Recently, Qihoo moved into the low-end smartphone market. The company launched its first smartphone -- dismally named the AK-47 -- in May, and announced a second in October that was touted as "China's cheapest quad-core smartphone."

When they were first available, each phone was priced at an attractive 1,000 yuan (about $237). In a country that buys its phones outright, where an iPhone costs more than $700, Qihoo's Android phones may help it gain market share.

To make the deal sweeter, Qihoo will soon release its own mobile OS to further combine hardware and software.

Despite investors' high expectations, the company doesn't seem like much of a threat right now. First, investors should note that the company doesn't have endless resources, and can't devote itself to the utmost quality across all its products. Second, Qihoo seems to face stiff competition from one of China's hottest homegrown smartphone companies, Xiaomi. Though reasonably priced at 1,999 yuan (or $316), Xiaomi's Mi2 promises the superior experience of a Samsung Galaxy S III. And third... Baidu's moving in.

Here comes Baidu
Like Qihoo, Baidu unveiled one of its first smartphones in May. But the "Google of China" seems to have beaten Qihoo on price and features.

At 1,000 yuan (or $160), Baidu shipped its Changhong H5018 phone along with its own OS, the "Cloud Terminal Platform." Although it was a customized version of Android, Baidu combined the platform with 100 GB of cloud storage. Similar to Apple's iCloud, it lets users store and access data online. All together, the Changhong phone showed Baidu's focus on creating a powerful mobile ecosystem.

Over the past three months, Baidu has continued its push into mobile and the cloud. In early September, Baidu announced a $1.6 billion investment into a cloud computing center. And on Dec. 10, Baidu began selling its sleek, new phone -- the Lenovo A586 -- for 999 yuan (or $160) with 15 GB of cloud storage. Meanwhile, comparable phones like Nokia's Lumia 920T sells for 4,599 yuan (a big $739).


Source: The Next Web.

Baidu's mobile ecosystem kills in China
While the Google's Android and Samsung may lead China's mobile OS and hardware wars, those battles are just beginning. Of the 1.3 billion people in China, only 390 million currently access the Internet through their phones.

Recently, investors have been clamoring over Qihoo's ability to enter and dominate a market. Over the past three months, Baidu has seen its share price tumble 25%, while Qihoo has enjoyed a 24% run-up. These gains and losses mainly resulted from Qihoo's perceived success in search. However, rapid success in search doesn't translate directly to rapid success in mobile. As Qihoo enters new markets and spreads itself thin, I think Baidu may be the better mobile company.

Baidu still owns over 70% of the search market and can use its market share to drive users to its mobile products. From creating its own smartphone and mobile OS, to investing heavily into cloud services, Baidu is doing anything and everything needed to keep Chinese users interested in the company. As China's mobile market matures, I think that strategy will pay off.

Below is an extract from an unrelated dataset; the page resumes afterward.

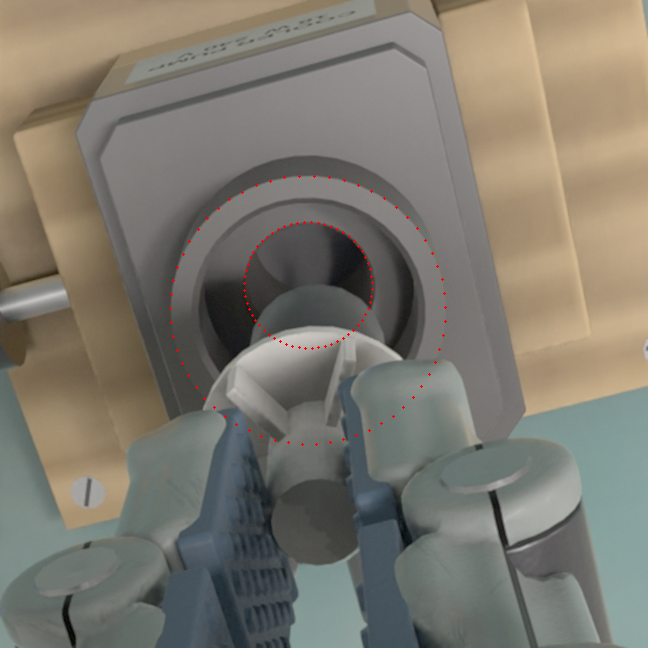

Regardless of your short-term view on the Chinese economy, there may be opportunity in Baidu. Our brand-new premium report breaks down the dominant Chinese search provider's strengths and weaknesses. Just click here to access it now.

The article Who Will Win China's Mobile War? originally appeared on Fool.com.

Fool contributor Kevin Chen has no positions in the stocks mentioned above. The Motley Fool owns shares of Apple, Baidu, Google, and Microsoft. Motley Fool newsletter services recommend Apple, Baidu, Google, and Microsoft. Try any of our Foolish newsletter services free for 30 days. We Fools may not all hold the same opinions, but we all believe that considering a diverse range of insights makes us better investors. The Motley Fool has a disclosure policy.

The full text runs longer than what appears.